Two shipping companies reported to the police for sulphur pollution
The Danish EPA has reported yet another two shipping companies to the police because their ships have been found to emit too much sulphur. A total of 19 shipping companies have now been reported to the police since 2015.
Over the last two years, a so-called ‘sniffer’ has closely monitored emissions from the funnels of ships in Danish waters. To begin with, monitoring was also performed by a sniffer installed on an aeroplane. This monitoring was recently transferred to a helicopter. Thanks to the overall inspection effort, several ships using high-sulphur fuel have already been tracked down.
The Danish EPA has now reported yet another two ships to the police for emitting too much sulphur, bringing the total number of police reports to 19.
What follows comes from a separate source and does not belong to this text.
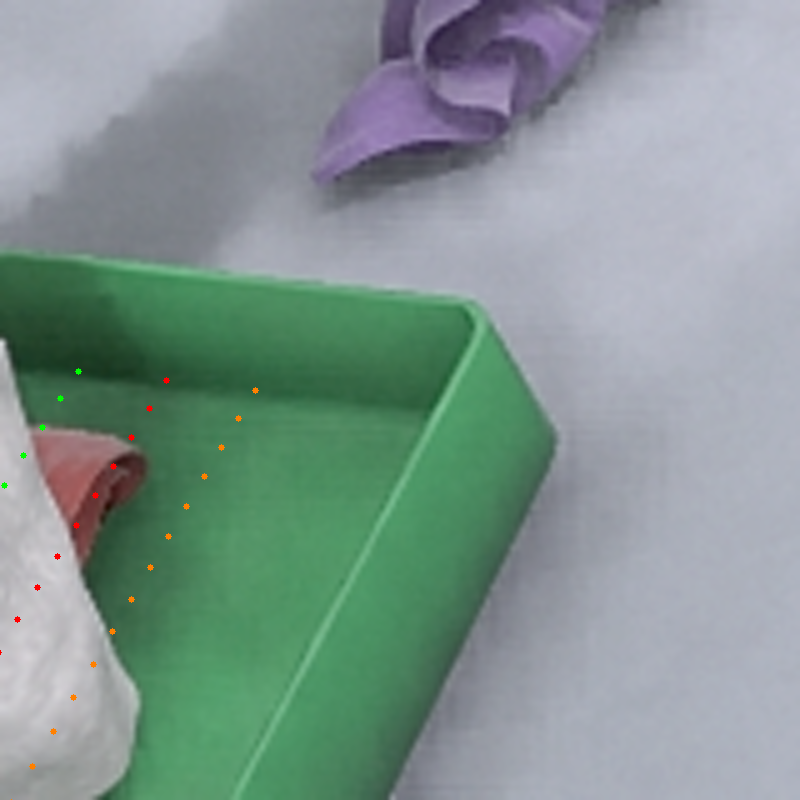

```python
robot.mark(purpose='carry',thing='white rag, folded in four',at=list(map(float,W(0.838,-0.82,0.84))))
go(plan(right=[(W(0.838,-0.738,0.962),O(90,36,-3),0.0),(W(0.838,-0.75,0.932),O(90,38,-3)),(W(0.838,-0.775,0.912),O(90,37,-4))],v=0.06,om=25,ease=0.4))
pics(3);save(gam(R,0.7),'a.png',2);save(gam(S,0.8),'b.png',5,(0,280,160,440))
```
“By far the majority of shipping companies comply with the rules, but unfortunately, some ships still emit too much sulphur. Therefore, we’re putting a lot of effort into inspecting ships in Danish ports and Danish waters, and I’m pleased that our efforts seem to be reaping rewards,” said Sara Røpke, Head of Division at the Danish EPA.
Smoke containing sulphur is harmful to the environment and to human health. In 2015, strict requirements were introduced to reduce sulphur content in smoke from ships in the North Sea and the Baltic Sea, and there are strong indications that this has had the intended effect: Since 2015, sulphur content in the air over Denmark has been reduced by more than 50% compared with previous years.
According to the regulations, fuel from ships may not contain more than 0.1% sulphur. Sniffer monitoring provides a much more detailed picture of compliance with the sulphur regulations in Danish waters compared with oil samples alone. However, oil samples are still required as evidence for the police reports.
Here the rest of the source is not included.